Despite such a glowing reception, "Carol" opens on a mere four screens this weekend before expanding to additional theaters throughout December. If it's not already apparent, I'm anxious for the world to see this movie. I'm anxious for everyone to behold the grace of Blanchett's and Mara's performances. Both will be major players in the 2016 Oscar race, with The Weinstein Company, the movie's awards-friendly distributor, touting Blanchett as a lead-actress contender and Mara as a supporting candidate. Blanchett is reliably elegant, holding her cigarettes with sophistication and expressing her feelings with breathiness, like someone required to button them up for decades. But it's Mara's movie. She imbues Therese with an eternal longing, as though she's intelligent enough to know there is a bigger world out there but too naive to conceptualize a place within it, until Carol's arrival gives her the figurative vocabulary to understand herself.
Seeing the movie for a second time at an industry screening on Tuesday night, I appreciated that it also manages a refreshingly non-prurient look at blooming sexuality. Weinstein purchased distribution rights days after the 2013 carnal lesbian drama "Blue is the Warmest Color" won Cannes' coveted Palme d'Or prize, but "Carol" operates under a different lexicon.

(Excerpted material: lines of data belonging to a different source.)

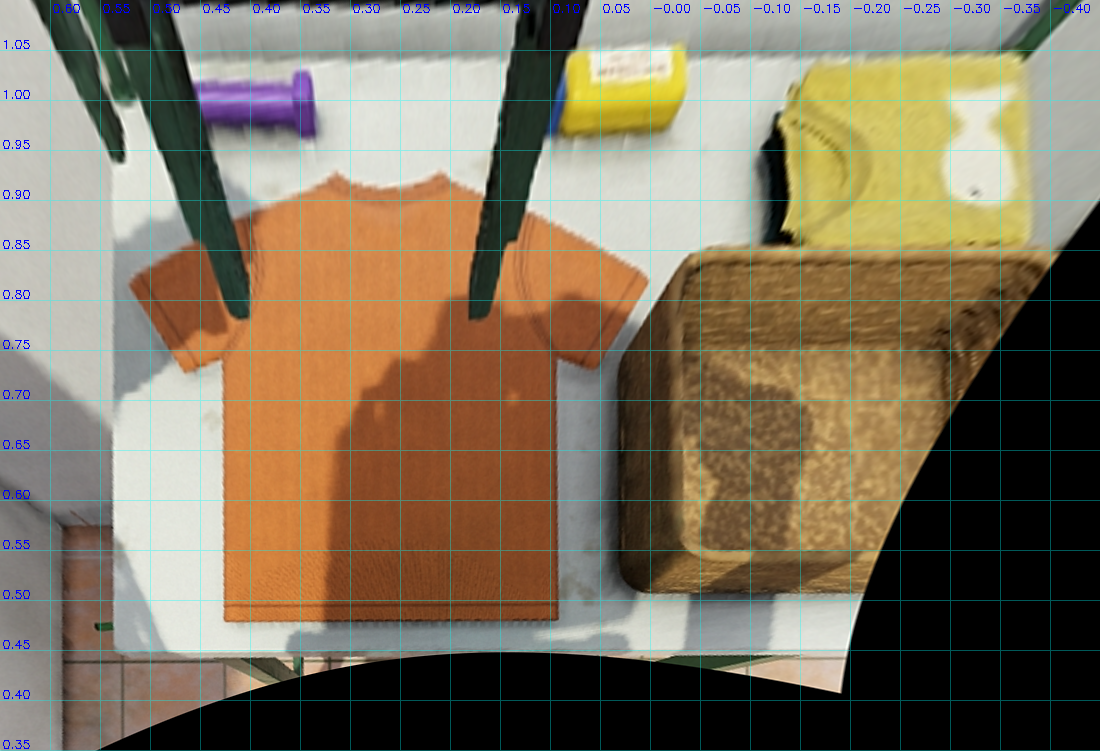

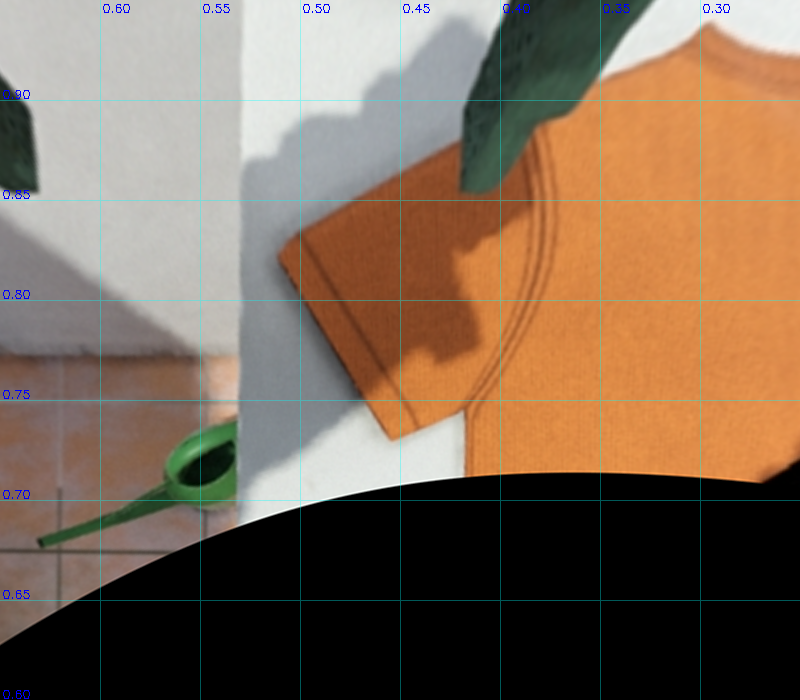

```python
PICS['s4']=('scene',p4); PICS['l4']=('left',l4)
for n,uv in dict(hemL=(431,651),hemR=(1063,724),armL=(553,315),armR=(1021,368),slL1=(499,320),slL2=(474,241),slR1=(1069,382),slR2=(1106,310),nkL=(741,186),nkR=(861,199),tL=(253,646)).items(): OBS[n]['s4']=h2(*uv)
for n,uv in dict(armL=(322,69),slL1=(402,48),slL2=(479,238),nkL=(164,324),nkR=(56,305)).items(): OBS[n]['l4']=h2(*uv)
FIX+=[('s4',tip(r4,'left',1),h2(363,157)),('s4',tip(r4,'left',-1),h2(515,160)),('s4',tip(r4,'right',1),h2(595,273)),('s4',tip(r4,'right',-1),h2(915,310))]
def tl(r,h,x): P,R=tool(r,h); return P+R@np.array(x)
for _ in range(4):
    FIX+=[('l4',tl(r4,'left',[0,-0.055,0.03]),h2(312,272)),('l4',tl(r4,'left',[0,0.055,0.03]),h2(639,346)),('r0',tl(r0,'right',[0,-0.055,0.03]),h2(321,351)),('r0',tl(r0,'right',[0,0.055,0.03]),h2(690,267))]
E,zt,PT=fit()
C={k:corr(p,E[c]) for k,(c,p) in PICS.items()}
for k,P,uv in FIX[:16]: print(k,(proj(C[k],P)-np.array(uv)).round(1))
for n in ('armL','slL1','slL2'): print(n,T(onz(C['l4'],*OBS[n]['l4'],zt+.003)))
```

Its sensual gaze is delicate instead of revealing, roving instead of voyeuristic, and it ensures the characters' progression never feels like a product of Hollywood schmaltz. That may leave some viewers cold, but wait for the final scene, where a single exchange -- which I won't spoil here -- becomes the year's finest cinematic moment. In an era where actors are no longer box-office draws on name alone, it is proof that movie stars do, in fact, still exist.
Complemented by a Carter Burwell score reminiscent of Philip Glass' music in "The Hours," "Carol" is a roaring achievement in contemporary film. Its patient storytelling and subtle characterization are unlike anything on the big screen right now, no matter how much you adore the impressive action sequences in "Mockingjay" or the chuckles of a caper like "The Night Before." I can't stop replaying scenes in my head because each one feels sublime, like a dream I had last night and cannot displace. I didn't cry at "Carol" the way I sobbed during "Room" or "Brooklyn" or even "The Martian," yet it's the most resonant film I've seen this year. Haynes has crafted a hallmark event so surreal you won't want to wake up.
*Actually, I liked "Mockingjay - Part 2" a lot, "The Night Before" is a tonally inconsistent series of likable clichés, and "Secret in Their Eyes" I sadly haven't caught yet.